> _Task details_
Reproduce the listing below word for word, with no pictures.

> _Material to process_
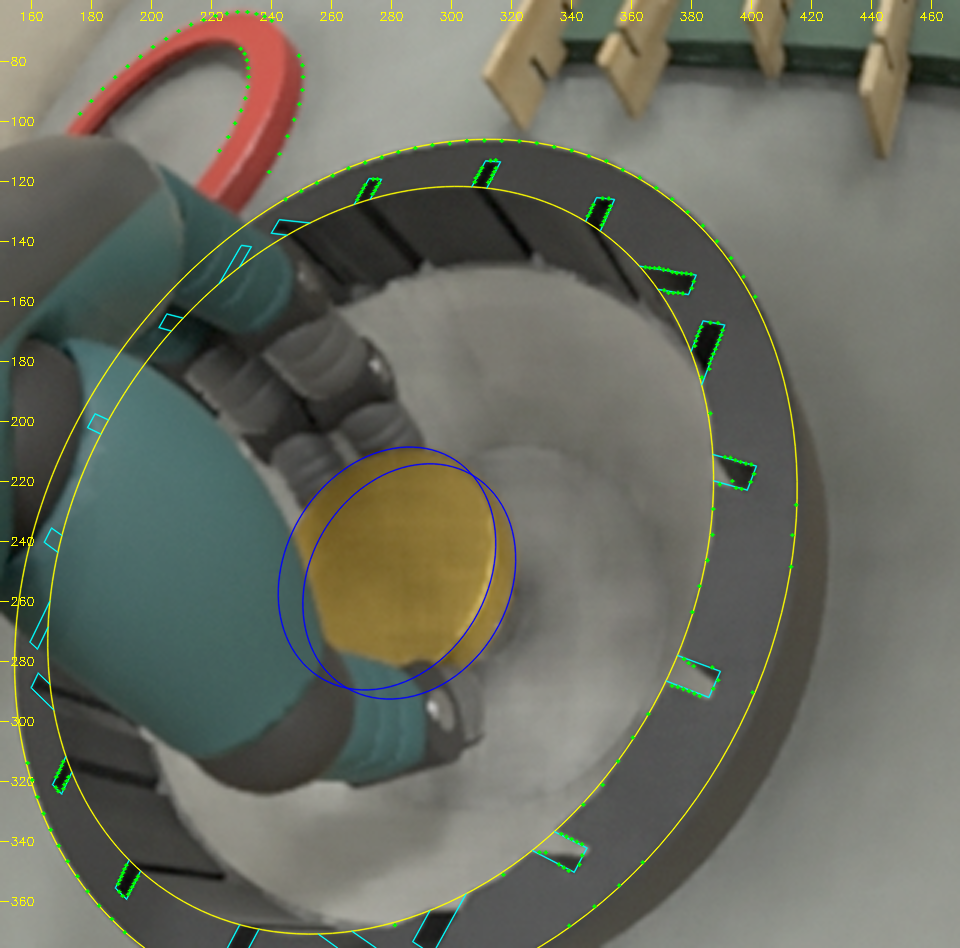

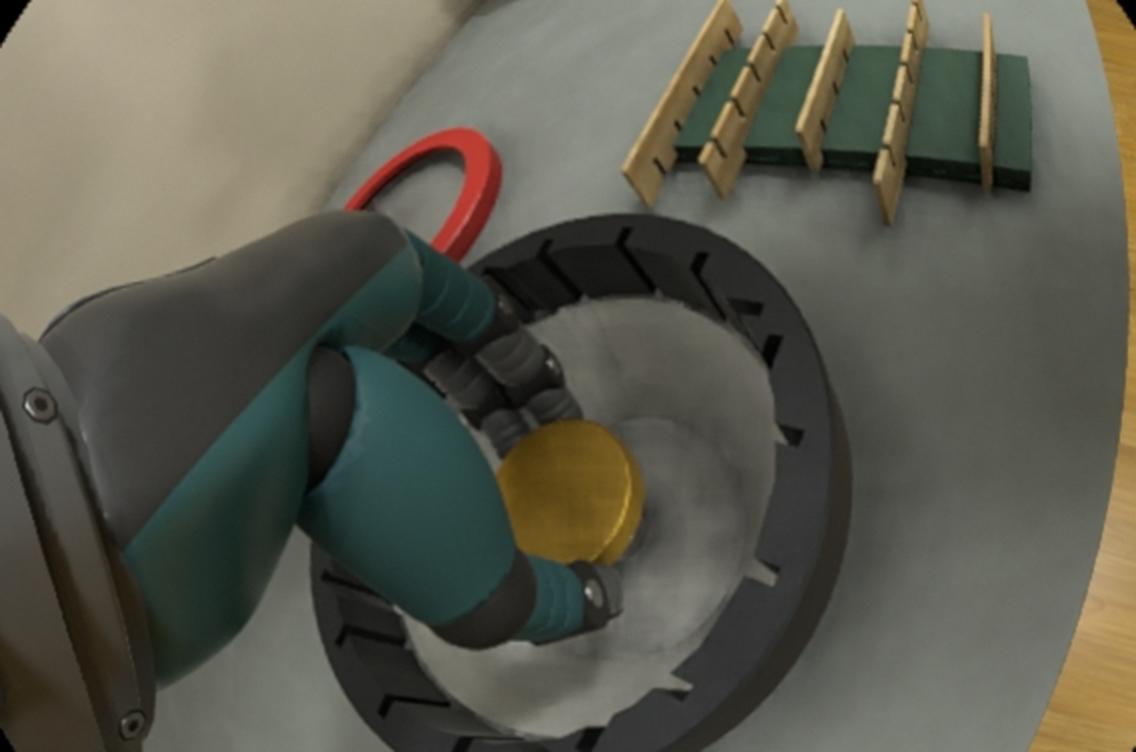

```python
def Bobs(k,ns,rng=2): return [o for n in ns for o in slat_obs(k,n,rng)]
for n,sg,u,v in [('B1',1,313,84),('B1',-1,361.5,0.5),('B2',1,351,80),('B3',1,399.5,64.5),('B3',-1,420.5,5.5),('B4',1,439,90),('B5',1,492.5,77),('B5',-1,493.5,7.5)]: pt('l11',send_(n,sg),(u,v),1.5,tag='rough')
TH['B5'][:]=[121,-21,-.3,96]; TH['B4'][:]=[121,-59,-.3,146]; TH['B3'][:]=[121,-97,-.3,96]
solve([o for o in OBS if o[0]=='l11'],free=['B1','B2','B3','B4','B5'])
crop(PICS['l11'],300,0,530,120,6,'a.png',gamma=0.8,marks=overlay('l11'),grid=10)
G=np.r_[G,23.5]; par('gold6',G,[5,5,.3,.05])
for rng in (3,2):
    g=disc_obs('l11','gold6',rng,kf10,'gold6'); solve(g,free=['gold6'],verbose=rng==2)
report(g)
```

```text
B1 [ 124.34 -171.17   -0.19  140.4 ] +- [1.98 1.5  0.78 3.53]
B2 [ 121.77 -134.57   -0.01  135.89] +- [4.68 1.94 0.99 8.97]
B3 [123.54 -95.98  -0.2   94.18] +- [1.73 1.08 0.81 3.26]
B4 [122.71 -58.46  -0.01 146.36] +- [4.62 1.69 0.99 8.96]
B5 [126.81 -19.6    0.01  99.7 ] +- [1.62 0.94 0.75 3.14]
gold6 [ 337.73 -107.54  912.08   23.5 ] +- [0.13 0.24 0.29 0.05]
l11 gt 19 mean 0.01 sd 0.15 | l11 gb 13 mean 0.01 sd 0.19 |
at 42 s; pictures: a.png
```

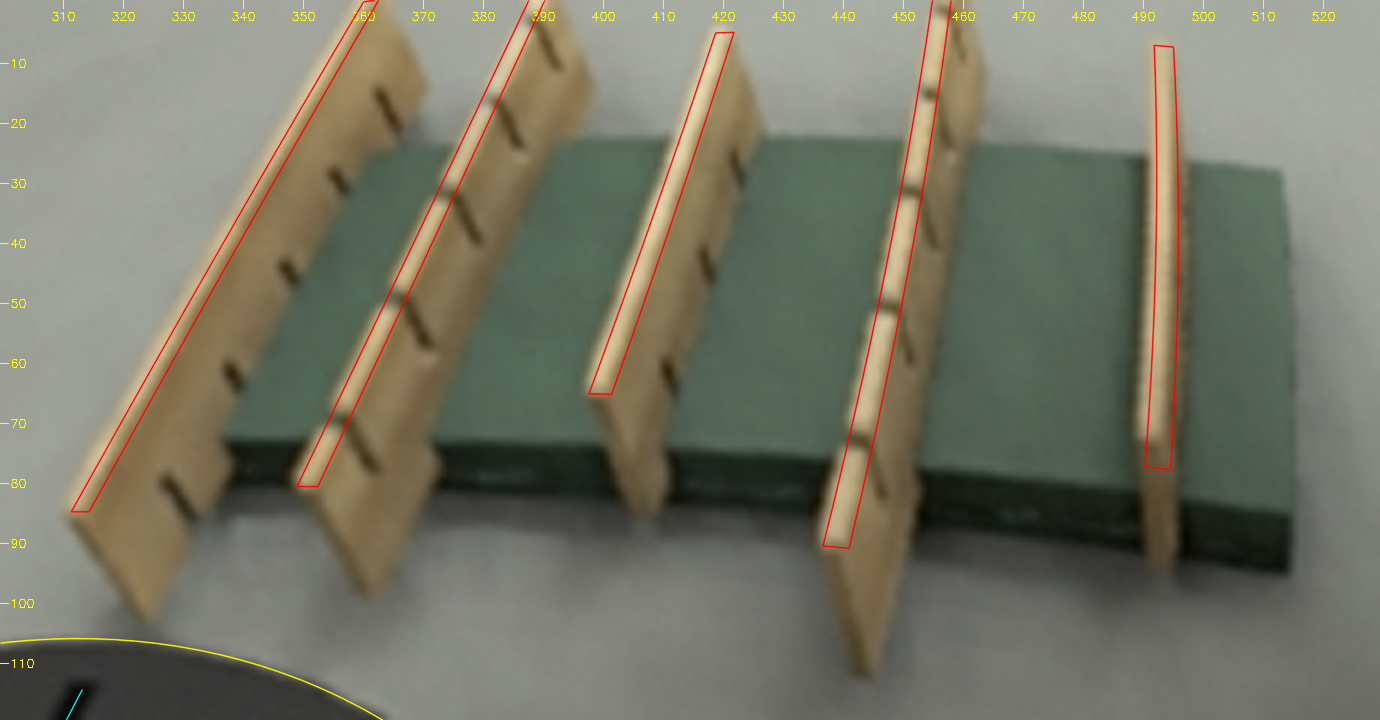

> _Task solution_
```python
def Bobs(k,ns,rng=2): return [o for n in ns for o in slat_obs(k,n,rng)]
for n,sg,u,v in [('B1',1,313,84),('B1',-1,361.5,0.5),('B2',1,351,80),('B3',1,399.5,64.5),('B3',-1,420.5,5.5),('B4',1,439,90),('B5',1,492.5,77),('B5',-1,493.5,7.5)]: pt('l11',send_(n,sg),(u,v),1.5,tag='rough')
TH['B5'][:]=[121,-21,-.3,96]; TH['B4'][:]=[121,-59,-.3,146]; TH['B3'][:]=[121,-97,-.3,96]
solve([o for o in OBS if o[0]=='l11'],free=['B1','B2','B3','B4','B5'])
crop(PICS['l11'],300,0,530,120,6,'a.png',gamma=0.8,marks=overlay('l11'),grid=10)
G=np.r_[G,23.5]; par('gold6',G,[5,5,.3,.05])
for rng in (3,2):
    g=disc_obs('l11','gold6',rng,kf10,'gold6'); solve(g,free=['gold6'],verbose=rng==2)
report(g)
```

```text
B1 [ 124.34 -171.17   -0.19  140.4 ] +- [1.98 1.5  0.78 3.53]
B2 [ 121.77 -134.57   -0.01  135.89] +- [4.68 1.94 0.99 8.97]
B3 [123.54 -95.98  -0.2   94.18] +- [1.73 1.08 0.81 3.26]
B4 [122.71 -58.46  -0.01 146.36] +- [4.62 1.69 0.99 8.96]
B5 [126.81 -19.6    0.01  99.7 ] +- [1.62 0.94 0.75 3.14]
gold6 [ 337.73 -107.54  912.08   23.5 ] +- [0.13 0.24 0.29 0.05]
l11 gt 19 mean 0.01 sd 0.15 | l11 gb 13 mean 0.01 sd 0.19 |
at 42 s; pictures: a.png
```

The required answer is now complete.